Крамольные полотна (Варшавский) - страница 25

Но уже тогда он создал своих «Бедняков у колодца». А на картоне «Раненый каменщик» двое рабочих несли на скрещенных руках пострадавшего при постройке господской виллы товарища…

Теперь, после воцарения Фердинанда, задуманное приобретало особый смысл.

«Ужас инквизиции, — было сказано в одном из актов кортесов 1812 года, объявленных Фердинандом вне закона, — в том, что она… заглушает всякую мысль, всякое движение вперед, убивает всякое проявление творчества и жизни, порабощает общество и низводит человека на степень животного».

Гойя хорошо знал эти слова. За ними была правда.
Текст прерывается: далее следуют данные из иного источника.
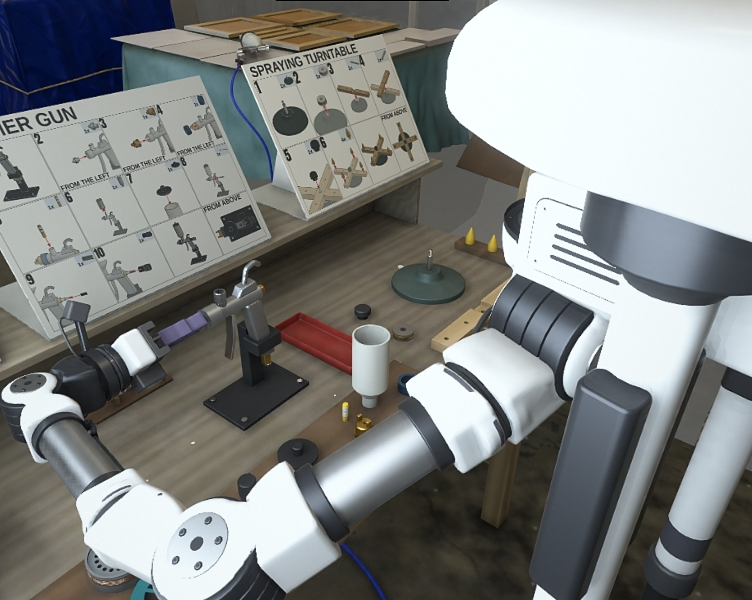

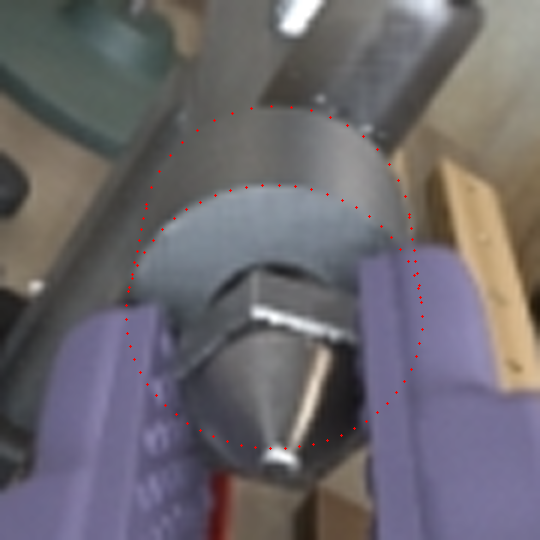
…Ему тогда было лет двенадцать, не более. Но память, его цепкая, ничего не растерявшая с годами память, четко хранила ужасную картину, свидетелем которой он стал в Сарагосе. Наверно, до конца дней своих не позабыть ему дощатый помост, наспех сбитый на одной из площадей города, толпу вокруг, а на помосте — несчастного узника, привязанного к позорному столбу. В рубище, босой, с всклокоченной нечесаной бородой, он затравленно озирался вокруг. Палач силой заставил осужденного сесть на табуретку и вытянуть вперед связанные веревкой руки и ноги. Ему воткнули между ладонями сжатых в судороге рук зеленую церковную свечу, вокруг шеи защелкнули смертельный воротник — гарроту.

Жирные, толстые, нахлебавшиеся вдоволь луковой похлебки, усладившие себя бутылкой доброго вина монахи хриплыми, ленивыми голосами прочитали приговор и гнусаво затянули «Те Deum». Страшно вскрикнул несчастный узник, когда, ломая шейные позвонки, завершила свое дело гаррота.

…Они вновь теперь, как и прежде, находились в тесном союзе — инквизиция и государство. И вновь, как и прежде, в каждом еретике видели врага правительства, а в том, кого объявляли «врагом королю и отечеству», — тайного еретика. И своего рода символом этого единства была каменная громада Эскуриала, воздвигнутого еще Филиппом II посреди каменистой, мрачной пустыни, — королевский замок и тут же и церковь и монастырь.

* * *

«Мы еще обсудим это, Гойя», — так неизменно отвечал на его просьбу уплатить деньги за портрет граф Флоридабланка, ставший в конце 80-х годов премьер-министром. Портрет имел успех, и, быть может, именно этому портрету Гойя был обязан тем, что на его работы обратил внимание двор.

Успех превратился в триумф, когда в 1789 году новый король, Карл IV, назначил Гойю придворным художником.

Гойя. За свободомыслие.

«Короли без ума от Гойи», — писал в те времена художник в одном из своих писем. Ему еще льстило тогда внимание вельмож, ему нравилось бывать при дворе, жить в богатом доме, иметь свой выезд. Он, вечный неудачник до того времени, теперь заботливо присоединил к своей фамилии дворянскую частичку «и». Гойя и Лусиентес именуют его, Гойя и Лусиентес, художник короля. Ему, еще за три-четыре года до этого радовавшемуся, что у него наконец есть стол, пять стульев, лампа, горшок с супом и бутылка вина, уверявшего, что, кроме скрипки и доски для игры в кости, ему ничего более не нужно, нравится то положение, которого он теперь достиг.